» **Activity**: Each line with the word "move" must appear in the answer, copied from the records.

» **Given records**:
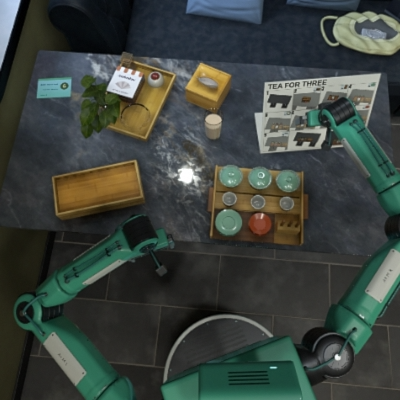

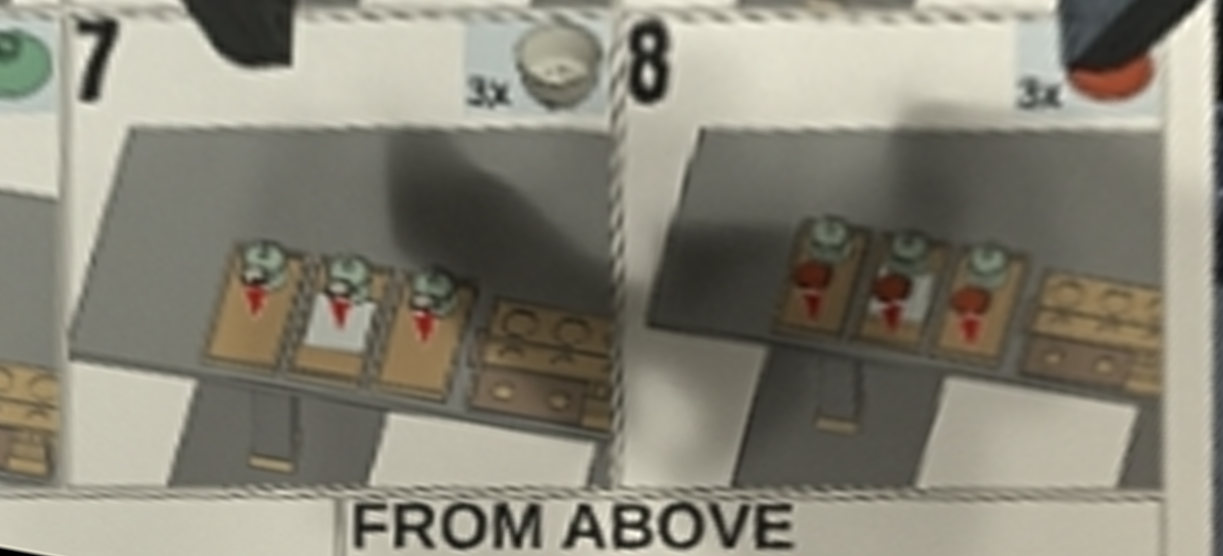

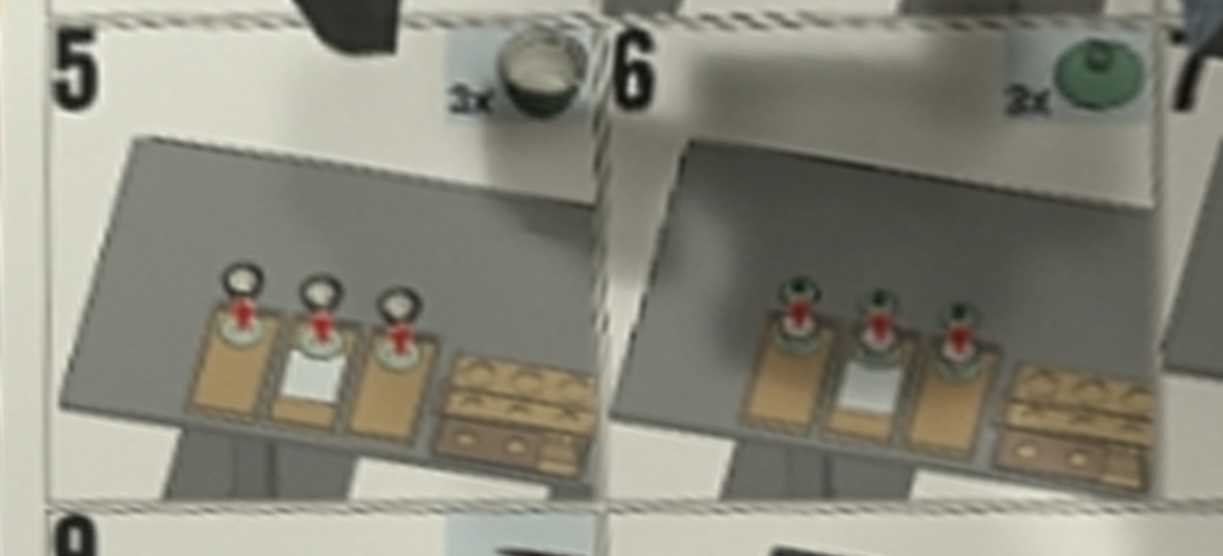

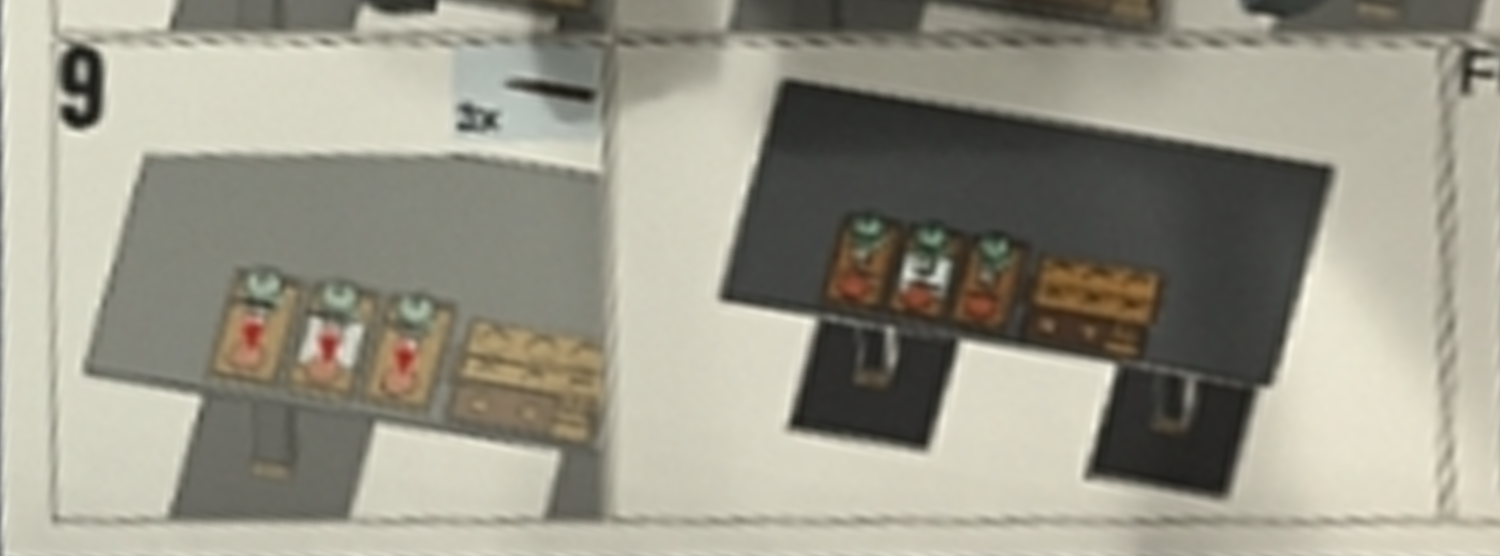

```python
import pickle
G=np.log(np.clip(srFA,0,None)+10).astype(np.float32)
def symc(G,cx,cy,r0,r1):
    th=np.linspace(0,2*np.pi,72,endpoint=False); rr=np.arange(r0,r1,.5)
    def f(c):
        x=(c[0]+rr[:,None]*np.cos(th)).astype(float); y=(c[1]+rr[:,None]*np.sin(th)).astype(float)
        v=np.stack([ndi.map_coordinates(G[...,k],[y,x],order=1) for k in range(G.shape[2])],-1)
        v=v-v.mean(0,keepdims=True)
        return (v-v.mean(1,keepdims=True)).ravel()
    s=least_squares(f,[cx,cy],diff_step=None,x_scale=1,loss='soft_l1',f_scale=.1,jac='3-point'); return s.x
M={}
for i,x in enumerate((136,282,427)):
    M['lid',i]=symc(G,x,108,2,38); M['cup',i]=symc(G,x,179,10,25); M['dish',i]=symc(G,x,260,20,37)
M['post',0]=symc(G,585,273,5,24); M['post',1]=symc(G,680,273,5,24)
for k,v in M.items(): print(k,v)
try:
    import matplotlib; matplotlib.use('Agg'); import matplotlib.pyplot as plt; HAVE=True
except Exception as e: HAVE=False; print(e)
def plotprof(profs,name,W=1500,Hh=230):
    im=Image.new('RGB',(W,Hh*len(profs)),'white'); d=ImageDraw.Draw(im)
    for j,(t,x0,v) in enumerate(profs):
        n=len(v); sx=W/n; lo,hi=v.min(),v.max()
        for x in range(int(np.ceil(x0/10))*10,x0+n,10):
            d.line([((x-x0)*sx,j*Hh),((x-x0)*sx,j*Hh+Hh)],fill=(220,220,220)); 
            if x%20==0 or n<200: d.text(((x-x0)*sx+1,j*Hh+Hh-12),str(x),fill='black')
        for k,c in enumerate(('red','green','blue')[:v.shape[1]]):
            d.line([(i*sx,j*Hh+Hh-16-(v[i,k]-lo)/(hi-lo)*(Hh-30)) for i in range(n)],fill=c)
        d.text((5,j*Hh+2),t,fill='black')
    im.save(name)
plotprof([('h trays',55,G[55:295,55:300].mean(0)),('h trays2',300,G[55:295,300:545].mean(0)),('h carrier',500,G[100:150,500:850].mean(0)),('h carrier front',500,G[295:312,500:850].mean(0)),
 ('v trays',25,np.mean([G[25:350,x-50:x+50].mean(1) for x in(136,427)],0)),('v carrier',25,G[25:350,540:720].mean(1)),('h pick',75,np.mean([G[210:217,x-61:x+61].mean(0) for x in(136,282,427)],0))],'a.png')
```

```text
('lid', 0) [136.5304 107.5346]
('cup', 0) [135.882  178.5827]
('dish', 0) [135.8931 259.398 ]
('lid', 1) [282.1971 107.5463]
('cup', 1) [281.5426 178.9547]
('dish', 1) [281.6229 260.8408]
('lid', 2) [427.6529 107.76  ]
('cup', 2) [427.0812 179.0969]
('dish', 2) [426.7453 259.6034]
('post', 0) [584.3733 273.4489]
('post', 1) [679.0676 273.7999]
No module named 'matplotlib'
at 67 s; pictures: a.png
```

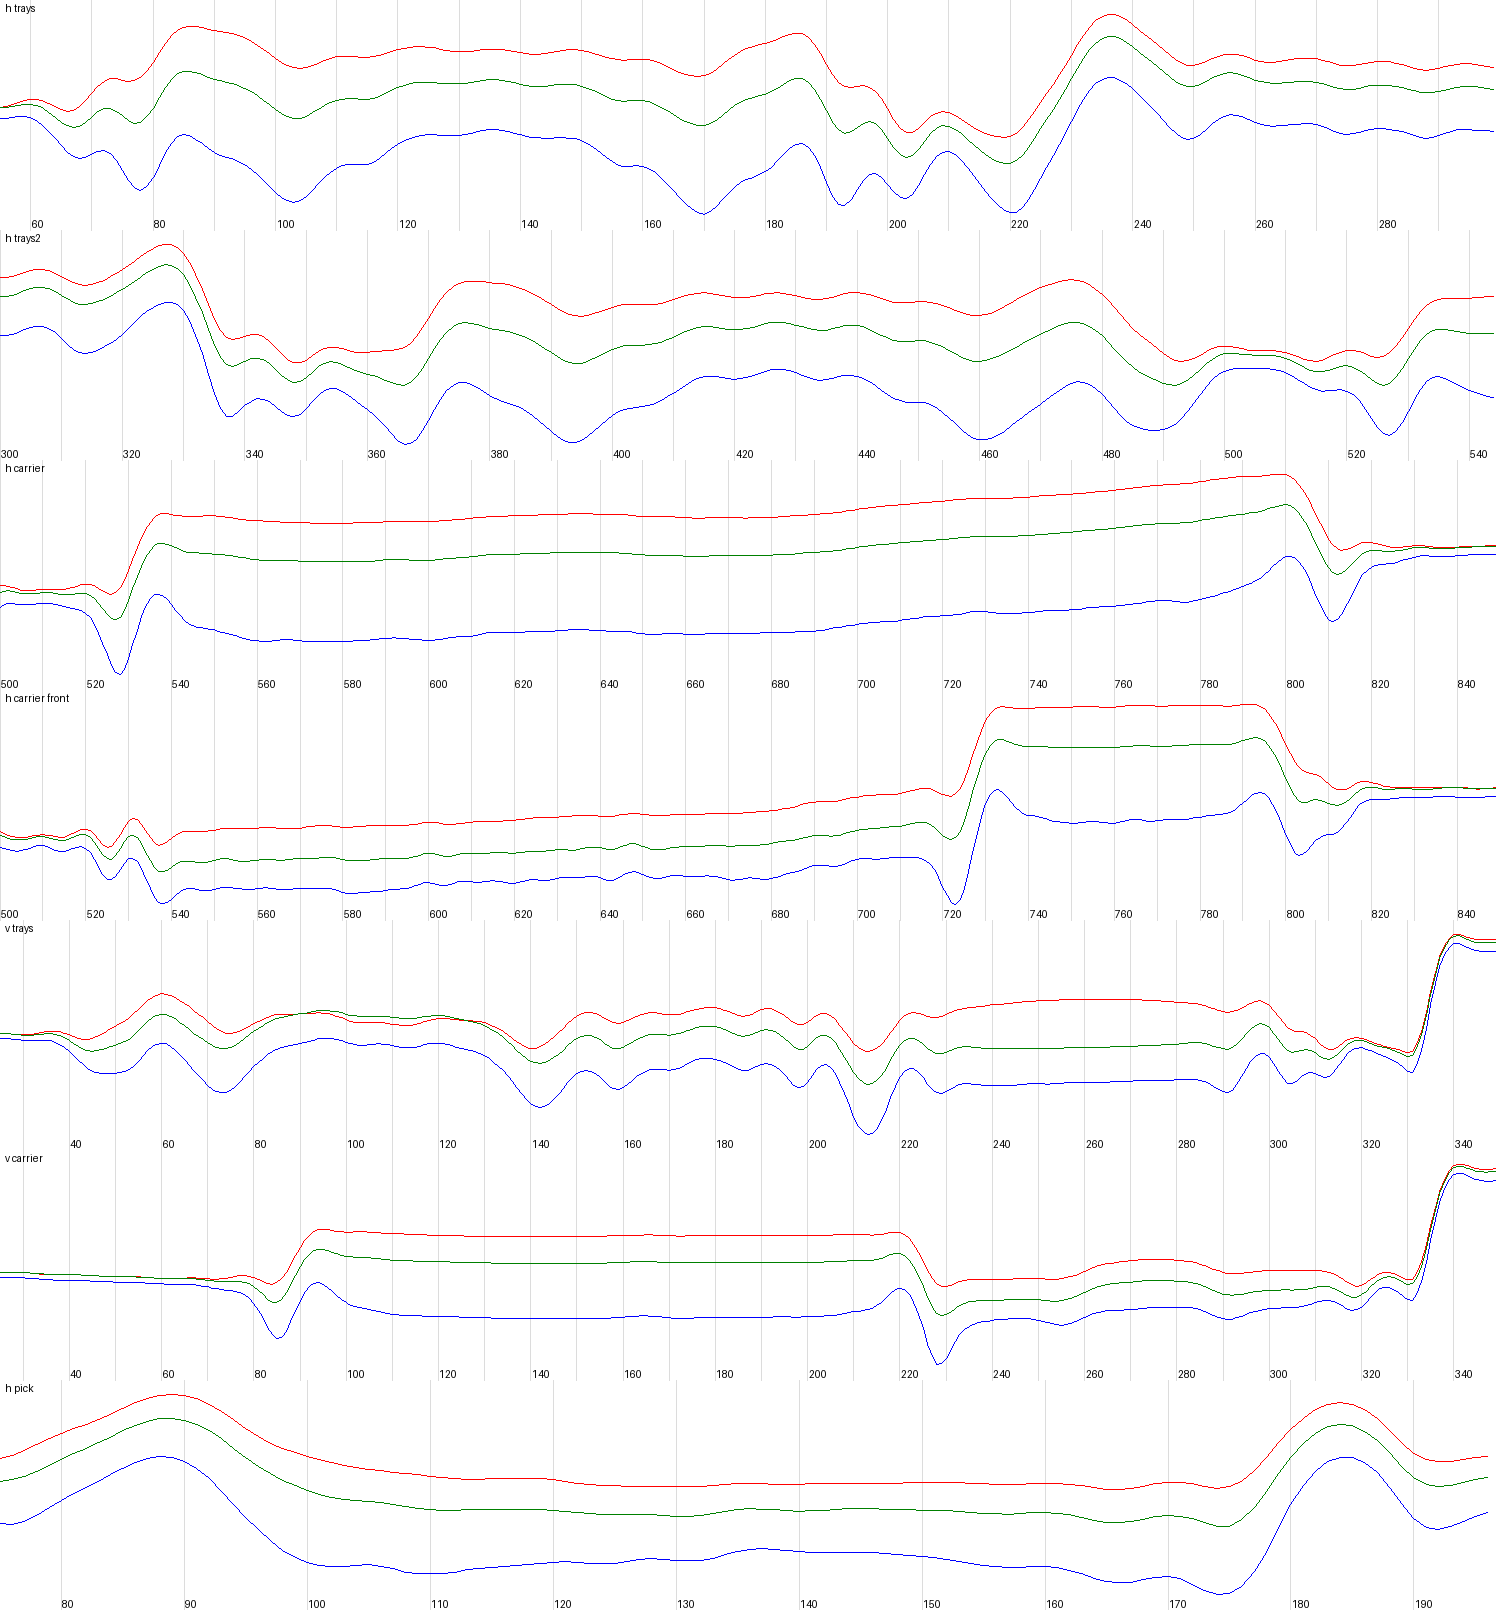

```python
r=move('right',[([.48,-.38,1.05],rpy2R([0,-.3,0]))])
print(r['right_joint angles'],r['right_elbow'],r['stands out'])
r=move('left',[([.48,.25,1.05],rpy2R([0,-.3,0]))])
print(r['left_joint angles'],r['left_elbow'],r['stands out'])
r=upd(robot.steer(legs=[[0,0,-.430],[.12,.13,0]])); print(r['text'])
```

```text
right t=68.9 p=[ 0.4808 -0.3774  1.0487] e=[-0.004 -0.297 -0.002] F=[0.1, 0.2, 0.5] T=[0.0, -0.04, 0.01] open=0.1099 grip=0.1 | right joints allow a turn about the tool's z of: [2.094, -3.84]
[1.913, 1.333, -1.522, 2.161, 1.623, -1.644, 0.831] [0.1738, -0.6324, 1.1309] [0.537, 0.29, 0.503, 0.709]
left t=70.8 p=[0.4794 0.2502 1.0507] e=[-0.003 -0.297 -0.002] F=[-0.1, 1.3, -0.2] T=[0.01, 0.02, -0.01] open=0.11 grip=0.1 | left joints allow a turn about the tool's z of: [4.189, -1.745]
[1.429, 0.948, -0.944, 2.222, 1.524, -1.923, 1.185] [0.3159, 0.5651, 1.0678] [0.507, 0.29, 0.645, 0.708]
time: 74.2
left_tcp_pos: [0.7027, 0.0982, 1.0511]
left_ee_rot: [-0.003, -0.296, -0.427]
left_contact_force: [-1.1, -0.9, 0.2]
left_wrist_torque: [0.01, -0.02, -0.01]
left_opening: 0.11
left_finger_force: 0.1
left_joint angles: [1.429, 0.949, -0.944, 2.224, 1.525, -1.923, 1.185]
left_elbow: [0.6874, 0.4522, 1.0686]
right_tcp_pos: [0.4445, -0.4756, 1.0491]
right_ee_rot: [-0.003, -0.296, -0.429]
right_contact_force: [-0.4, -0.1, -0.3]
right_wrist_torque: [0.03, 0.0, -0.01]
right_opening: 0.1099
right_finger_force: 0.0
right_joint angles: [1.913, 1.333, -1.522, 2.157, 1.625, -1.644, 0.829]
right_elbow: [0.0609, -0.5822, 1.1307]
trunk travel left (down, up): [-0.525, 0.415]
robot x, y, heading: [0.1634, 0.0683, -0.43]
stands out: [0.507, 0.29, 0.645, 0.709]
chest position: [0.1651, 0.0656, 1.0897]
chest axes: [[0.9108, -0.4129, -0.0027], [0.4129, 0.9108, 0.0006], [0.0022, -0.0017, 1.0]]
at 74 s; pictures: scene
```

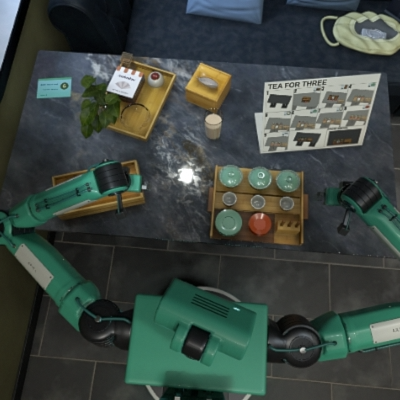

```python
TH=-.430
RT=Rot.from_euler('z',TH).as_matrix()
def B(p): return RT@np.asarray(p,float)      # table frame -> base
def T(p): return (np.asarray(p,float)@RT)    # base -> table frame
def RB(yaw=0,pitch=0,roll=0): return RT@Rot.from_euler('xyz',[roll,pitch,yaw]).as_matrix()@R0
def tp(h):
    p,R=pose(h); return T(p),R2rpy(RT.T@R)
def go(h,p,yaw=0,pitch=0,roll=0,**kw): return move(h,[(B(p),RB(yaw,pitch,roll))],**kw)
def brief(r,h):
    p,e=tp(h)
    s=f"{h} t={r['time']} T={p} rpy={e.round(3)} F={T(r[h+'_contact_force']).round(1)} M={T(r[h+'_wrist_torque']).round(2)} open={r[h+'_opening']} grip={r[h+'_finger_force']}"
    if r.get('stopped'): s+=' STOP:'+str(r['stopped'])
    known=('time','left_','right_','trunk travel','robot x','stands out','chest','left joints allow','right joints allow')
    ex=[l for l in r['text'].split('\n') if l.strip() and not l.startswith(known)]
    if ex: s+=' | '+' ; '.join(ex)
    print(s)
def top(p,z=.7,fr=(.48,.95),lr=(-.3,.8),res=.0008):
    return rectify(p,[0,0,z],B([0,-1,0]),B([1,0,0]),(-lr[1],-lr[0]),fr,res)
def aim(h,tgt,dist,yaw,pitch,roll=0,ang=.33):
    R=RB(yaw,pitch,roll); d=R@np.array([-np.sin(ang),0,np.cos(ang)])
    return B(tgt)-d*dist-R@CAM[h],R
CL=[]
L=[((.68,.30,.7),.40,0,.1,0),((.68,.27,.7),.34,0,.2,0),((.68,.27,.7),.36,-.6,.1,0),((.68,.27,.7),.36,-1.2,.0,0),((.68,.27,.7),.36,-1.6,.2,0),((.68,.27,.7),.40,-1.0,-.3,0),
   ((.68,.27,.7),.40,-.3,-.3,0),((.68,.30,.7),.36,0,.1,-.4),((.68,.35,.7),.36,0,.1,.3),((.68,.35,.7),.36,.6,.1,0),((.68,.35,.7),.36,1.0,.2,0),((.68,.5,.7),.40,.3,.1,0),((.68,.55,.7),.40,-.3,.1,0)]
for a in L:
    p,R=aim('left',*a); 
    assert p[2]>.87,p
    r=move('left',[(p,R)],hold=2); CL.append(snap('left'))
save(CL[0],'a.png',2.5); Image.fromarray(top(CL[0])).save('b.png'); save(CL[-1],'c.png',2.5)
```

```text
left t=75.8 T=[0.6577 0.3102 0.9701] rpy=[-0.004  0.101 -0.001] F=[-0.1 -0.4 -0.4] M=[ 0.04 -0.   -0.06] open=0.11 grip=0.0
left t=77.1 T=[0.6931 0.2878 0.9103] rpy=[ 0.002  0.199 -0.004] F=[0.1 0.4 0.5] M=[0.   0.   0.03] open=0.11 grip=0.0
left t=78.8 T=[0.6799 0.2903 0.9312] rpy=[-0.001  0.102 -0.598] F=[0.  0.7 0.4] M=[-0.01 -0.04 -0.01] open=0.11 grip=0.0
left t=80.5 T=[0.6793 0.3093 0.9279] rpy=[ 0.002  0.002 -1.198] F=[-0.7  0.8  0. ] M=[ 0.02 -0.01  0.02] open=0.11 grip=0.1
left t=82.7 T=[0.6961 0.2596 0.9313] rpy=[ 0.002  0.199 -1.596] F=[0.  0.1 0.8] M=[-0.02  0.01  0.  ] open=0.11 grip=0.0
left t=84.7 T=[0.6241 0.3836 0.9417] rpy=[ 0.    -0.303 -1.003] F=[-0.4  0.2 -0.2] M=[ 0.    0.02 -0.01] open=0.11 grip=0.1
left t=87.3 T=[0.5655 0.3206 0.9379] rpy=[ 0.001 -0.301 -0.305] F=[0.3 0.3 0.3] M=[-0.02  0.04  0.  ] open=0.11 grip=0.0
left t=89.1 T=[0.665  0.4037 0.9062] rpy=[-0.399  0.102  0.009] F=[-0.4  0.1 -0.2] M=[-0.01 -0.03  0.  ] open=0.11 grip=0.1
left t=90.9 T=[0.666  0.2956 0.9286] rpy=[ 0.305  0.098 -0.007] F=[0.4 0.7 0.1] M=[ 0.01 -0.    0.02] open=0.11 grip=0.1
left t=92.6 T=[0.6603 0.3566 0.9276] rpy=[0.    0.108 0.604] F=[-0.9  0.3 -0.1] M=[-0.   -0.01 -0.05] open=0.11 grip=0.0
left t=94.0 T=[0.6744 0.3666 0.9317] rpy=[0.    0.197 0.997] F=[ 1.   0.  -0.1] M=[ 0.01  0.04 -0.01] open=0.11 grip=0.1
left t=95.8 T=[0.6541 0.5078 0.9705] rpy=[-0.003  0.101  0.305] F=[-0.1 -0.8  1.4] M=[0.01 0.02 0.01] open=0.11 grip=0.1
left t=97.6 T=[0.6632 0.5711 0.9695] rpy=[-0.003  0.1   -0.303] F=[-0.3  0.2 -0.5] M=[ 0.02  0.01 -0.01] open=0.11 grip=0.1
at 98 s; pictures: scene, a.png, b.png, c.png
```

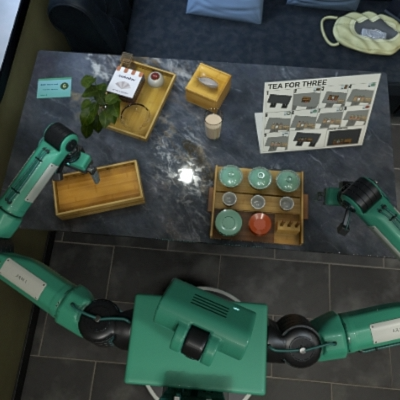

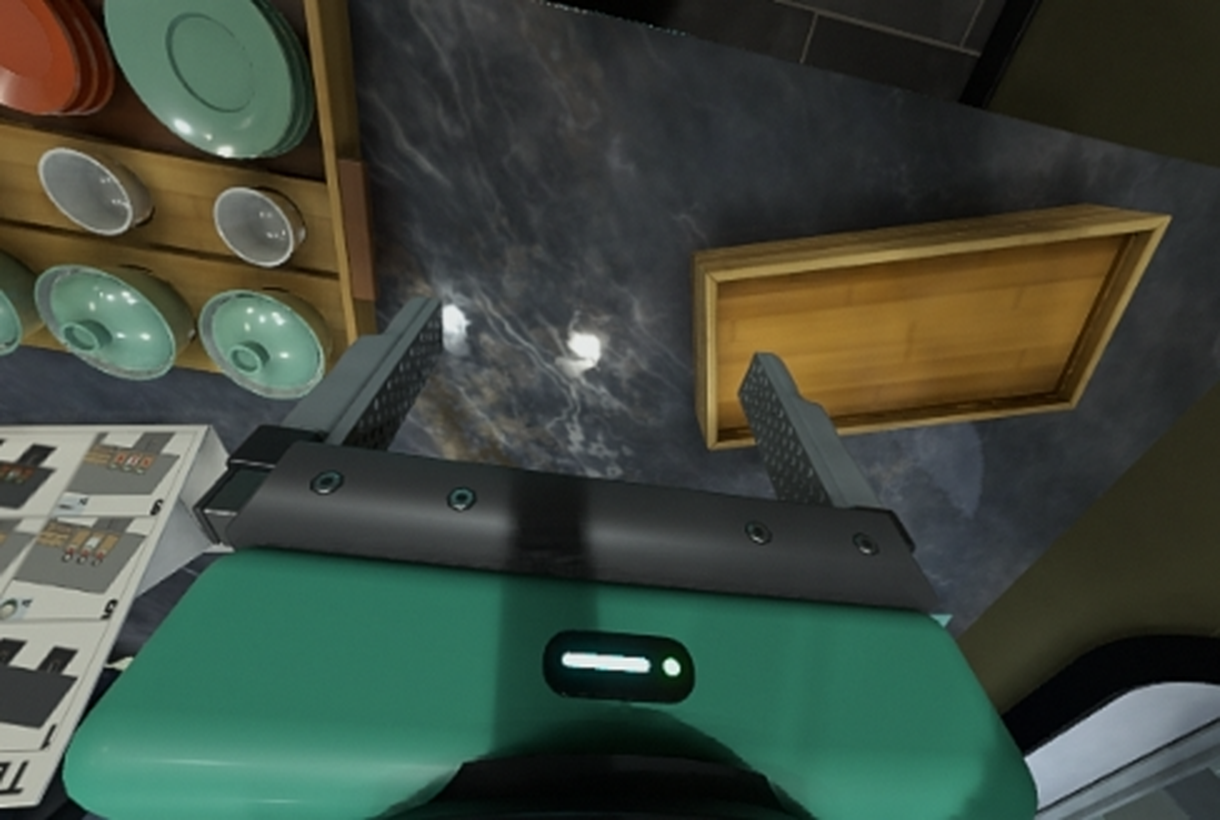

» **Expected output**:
r=move('right',[([.48,-.38,1.05],rpy2R([0,-.3,0]))])
r=move('left',[([.48,.25,1.05],rpy2R([0,-.3,0]))])
def go(h,p,yaw=0,pitch=0,roll=0,**kw): return move(h,[(B(p),RB(yaw,pitch,roll))],**kw)
    r=move('left',[(p,R)],hold=2); CL.append(snap('left'))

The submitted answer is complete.